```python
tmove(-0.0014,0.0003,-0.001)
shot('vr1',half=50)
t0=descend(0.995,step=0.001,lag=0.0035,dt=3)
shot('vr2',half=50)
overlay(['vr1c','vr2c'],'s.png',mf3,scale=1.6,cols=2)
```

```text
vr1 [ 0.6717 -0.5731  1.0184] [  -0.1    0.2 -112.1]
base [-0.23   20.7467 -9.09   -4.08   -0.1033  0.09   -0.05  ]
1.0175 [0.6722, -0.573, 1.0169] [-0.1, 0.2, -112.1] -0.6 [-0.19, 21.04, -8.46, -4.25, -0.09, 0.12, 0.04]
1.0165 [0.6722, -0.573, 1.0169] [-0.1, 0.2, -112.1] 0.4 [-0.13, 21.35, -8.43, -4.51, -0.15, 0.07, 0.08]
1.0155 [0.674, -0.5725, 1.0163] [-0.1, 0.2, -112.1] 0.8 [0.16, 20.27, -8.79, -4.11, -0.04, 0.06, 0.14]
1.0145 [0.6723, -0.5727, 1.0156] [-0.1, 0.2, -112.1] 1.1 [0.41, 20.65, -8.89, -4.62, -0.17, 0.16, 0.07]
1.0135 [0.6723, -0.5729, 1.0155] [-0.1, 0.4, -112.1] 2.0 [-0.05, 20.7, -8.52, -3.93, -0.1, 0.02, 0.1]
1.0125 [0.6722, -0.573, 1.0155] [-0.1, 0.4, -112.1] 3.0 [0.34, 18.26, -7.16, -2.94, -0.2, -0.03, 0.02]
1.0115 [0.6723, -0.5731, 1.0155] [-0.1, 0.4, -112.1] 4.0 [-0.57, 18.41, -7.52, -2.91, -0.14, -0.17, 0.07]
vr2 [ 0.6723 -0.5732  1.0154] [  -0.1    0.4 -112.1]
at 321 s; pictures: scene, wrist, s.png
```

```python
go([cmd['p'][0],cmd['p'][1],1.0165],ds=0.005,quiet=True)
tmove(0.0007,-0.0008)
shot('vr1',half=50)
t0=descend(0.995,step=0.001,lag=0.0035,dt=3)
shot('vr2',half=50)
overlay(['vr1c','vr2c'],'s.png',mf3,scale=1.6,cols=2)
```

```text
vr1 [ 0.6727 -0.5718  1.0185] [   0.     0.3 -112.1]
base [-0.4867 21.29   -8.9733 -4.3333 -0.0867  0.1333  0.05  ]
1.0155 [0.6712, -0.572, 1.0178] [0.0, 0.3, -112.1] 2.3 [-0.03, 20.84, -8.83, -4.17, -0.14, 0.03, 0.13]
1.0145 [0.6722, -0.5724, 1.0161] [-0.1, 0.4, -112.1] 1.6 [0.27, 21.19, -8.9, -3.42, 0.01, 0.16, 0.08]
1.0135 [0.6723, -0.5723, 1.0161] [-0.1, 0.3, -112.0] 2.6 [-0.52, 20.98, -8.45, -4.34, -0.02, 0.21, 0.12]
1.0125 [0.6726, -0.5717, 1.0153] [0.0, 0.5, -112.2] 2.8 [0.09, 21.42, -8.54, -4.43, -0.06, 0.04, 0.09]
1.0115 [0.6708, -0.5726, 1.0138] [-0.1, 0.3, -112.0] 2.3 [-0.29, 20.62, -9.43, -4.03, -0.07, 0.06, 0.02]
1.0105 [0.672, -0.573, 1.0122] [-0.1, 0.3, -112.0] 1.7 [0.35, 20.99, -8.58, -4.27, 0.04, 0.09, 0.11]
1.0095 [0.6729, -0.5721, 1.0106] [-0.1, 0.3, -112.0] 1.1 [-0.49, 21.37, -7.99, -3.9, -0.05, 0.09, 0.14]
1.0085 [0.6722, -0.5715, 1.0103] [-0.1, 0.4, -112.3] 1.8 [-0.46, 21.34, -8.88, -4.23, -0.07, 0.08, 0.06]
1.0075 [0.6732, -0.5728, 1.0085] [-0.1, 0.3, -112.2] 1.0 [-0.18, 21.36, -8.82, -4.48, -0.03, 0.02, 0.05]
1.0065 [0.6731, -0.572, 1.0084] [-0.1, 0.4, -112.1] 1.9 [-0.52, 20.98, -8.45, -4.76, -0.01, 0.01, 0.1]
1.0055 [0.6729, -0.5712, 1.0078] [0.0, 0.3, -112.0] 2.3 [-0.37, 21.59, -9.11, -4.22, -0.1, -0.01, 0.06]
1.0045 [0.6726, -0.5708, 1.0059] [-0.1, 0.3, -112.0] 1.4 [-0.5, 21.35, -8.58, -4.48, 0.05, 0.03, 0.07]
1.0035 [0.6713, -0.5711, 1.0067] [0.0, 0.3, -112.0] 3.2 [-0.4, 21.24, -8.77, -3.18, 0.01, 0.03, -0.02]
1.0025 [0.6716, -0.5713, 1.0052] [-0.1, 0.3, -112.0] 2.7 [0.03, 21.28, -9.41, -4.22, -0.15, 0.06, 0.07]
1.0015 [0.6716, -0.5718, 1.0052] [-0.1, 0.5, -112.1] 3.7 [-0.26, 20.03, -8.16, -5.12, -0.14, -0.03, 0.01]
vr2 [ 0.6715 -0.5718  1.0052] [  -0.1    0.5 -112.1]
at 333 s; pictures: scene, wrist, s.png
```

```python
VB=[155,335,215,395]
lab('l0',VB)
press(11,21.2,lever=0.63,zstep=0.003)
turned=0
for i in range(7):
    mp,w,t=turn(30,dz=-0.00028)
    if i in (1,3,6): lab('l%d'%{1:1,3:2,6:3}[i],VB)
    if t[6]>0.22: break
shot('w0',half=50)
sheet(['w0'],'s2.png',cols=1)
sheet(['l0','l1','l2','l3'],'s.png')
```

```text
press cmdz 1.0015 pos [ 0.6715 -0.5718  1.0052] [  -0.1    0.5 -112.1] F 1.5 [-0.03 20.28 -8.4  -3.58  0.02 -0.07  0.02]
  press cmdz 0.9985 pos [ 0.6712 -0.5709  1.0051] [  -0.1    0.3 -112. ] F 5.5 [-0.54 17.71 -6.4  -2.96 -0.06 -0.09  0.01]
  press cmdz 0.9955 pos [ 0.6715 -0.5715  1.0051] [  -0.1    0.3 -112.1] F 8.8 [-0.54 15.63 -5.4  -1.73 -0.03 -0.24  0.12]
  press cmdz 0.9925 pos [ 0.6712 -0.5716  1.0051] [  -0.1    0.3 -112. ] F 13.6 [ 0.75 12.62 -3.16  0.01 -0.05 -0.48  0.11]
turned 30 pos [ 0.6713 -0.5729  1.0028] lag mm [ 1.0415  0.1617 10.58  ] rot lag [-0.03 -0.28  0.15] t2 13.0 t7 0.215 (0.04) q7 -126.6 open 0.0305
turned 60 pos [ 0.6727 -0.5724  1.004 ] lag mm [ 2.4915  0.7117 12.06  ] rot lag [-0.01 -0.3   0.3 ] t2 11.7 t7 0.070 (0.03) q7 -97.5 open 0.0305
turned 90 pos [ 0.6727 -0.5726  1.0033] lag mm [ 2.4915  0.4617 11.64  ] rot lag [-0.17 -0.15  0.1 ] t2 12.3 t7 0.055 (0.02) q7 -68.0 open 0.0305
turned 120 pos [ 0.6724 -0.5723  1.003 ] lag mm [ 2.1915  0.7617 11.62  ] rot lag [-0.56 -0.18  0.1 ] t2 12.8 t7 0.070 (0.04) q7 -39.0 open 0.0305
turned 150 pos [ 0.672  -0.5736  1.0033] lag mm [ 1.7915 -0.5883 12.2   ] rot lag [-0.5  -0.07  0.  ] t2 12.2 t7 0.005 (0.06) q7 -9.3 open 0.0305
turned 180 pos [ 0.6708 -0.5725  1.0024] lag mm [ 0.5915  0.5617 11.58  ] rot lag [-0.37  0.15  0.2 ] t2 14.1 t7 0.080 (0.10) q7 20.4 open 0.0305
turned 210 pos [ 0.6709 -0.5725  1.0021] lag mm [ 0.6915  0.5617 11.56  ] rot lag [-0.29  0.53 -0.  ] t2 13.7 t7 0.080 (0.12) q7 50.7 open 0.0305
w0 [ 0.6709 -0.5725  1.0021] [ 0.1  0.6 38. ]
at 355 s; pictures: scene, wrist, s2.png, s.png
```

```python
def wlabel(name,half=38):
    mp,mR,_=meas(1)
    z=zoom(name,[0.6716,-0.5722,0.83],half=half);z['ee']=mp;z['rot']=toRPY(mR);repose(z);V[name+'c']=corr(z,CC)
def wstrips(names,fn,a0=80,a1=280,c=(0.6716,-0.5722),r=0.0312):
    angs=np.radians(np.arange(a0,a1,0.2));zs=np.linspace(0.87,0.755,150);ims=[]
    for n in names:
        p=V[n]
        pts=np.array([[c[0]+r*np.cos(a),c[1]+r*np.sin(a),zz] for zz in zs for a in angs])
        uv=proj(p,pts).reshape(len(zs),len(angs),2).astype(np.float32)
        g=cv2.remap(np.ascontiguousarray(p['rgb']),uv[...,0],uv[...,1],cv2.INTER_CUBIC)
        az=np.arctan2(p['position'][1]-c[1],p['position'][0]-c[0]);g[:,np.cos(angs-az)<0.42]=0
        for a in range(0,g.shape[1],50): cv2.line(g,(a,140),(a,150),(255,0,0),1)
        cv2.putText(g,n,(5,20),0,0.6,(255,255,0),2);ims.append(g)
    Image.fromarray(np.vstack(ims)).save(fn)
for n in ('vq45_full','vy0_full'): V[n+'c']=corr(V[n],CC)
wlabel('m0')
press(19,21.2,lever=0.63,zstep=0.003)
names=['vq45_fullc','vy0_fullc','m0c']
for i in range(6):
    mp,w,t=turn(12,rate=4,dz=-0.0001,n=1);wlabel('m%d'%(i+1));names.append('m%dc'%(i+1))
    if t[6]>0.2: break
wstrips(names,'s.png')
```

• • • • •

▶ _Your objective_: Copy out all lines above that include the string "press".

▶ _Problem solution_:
press(11,21.2,lever=0.63,zstep=0.003)
press cmdz 1.0015 pos [ 0.6715 -0.5718  1.0052] [  -0.1    0.5 -112.1] F 1.5 [-0.03 20.28 -8.4  -3.58  0.02 -0.07  0.02]
  press cmdz 0.9985 pos [ 0.6712 -0.5709  1.0051] [  -0.1    0.3 -112. ] F 5.5 [-0.54 17.71 -6.4  -2.96 -0.06 -0.09  0.01]
  press cmdz 0.9955 pos [ 0.6715 -0.5715  1.0051] [  -0.1    0.3 -112.1] F 8.8 [-0.54 15.63 -5.4  -1.73 -0.03 -0.24  0.12]
  press cmdz 0.9925 pos [ 0.6712 -0.5716  1.0051] [  -0.1    0.3 -112. ] F 13.6 [ 0.75 12.62 -3.16  0.01 -0.05 -0.48  0.11]
press(19,21.2,lever=0.63,zstep=0.003)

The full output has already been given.